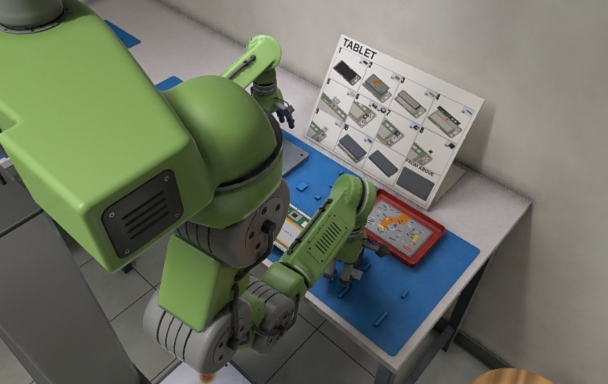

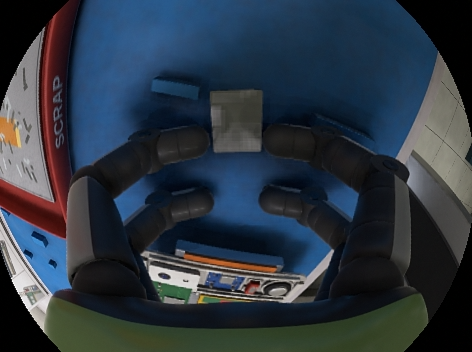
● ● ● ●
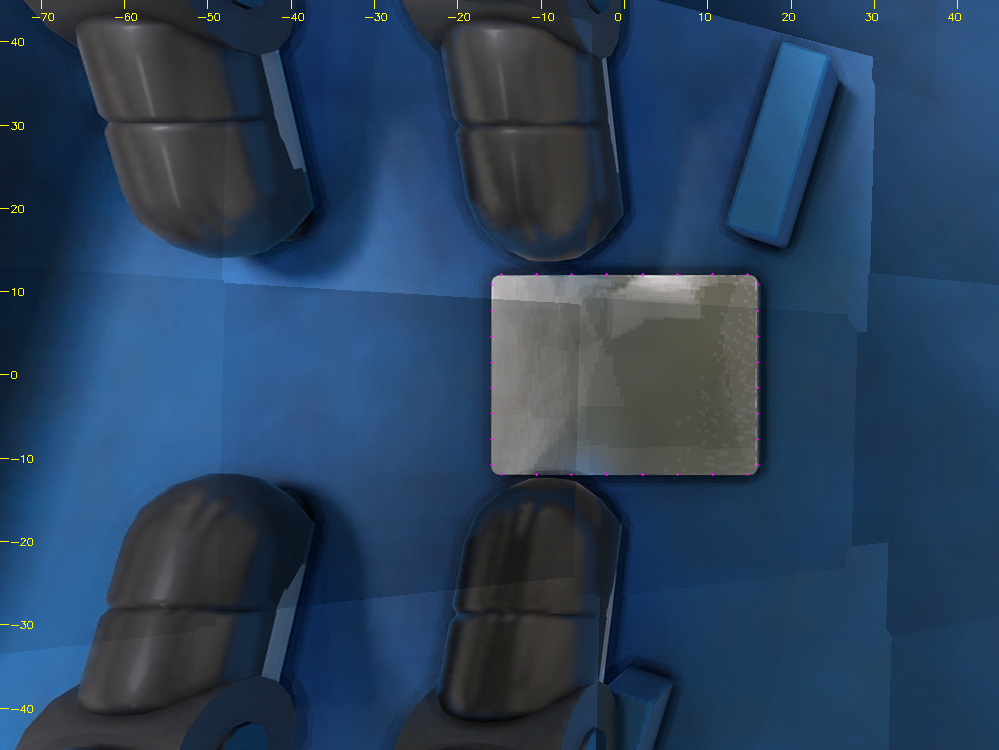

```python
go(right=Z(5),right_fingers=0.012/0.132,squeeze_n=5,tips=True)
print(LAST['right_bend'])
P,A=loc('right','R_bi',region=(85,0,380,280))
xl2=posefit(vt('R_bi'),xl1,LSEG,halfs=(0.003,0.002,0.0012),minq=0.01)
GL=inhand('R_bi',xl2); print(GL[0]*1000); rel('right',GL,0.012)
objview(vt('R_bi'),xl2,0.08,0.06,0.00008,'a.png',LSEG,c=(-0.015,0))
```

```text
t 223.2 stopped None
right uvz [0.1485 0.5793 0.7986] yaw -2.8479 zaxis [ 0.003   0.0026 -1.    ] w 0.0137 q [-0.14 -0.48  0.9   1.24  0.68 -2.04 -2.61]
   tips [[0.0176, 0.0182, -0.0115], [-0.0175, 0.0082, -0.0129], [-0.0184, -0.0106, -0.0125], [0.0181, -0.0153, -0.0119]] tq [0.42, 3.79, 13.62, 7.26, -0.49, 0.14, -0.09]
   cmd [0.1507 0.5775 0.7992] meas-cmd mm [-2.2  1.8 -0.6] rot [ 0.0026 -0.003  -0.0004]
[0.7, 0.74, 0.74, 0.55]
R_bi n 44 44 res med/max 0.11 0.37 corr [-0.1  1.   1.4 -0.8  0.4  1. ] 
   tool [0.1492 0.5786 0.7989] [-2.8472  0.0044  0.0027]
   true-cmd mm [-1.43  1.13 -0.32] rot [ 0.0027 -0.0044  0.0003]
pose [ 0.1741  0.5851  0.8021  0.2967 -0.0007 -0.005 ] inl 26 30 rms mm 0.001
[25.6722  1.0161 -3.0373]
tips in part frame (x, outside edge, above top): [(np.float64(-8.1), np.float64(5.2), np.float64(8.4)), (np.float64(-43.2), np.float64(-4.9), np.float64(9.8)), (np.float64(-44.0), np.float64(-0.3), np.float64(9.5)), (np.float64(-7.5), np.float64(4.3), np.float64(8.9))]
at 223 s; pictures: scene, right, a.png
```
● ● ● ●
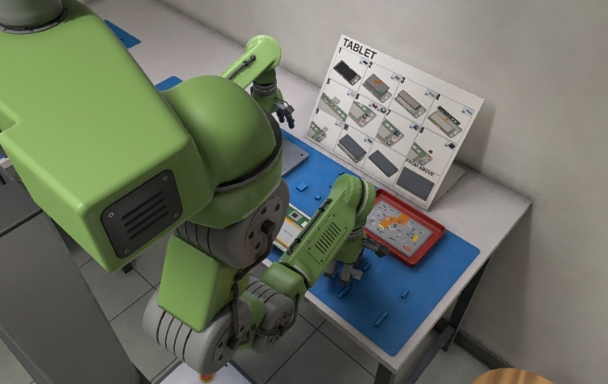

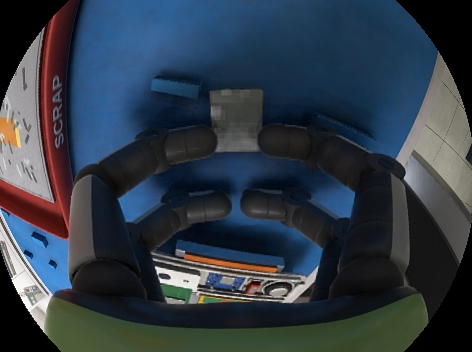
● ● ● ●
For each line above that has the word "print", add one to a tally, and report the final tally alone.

2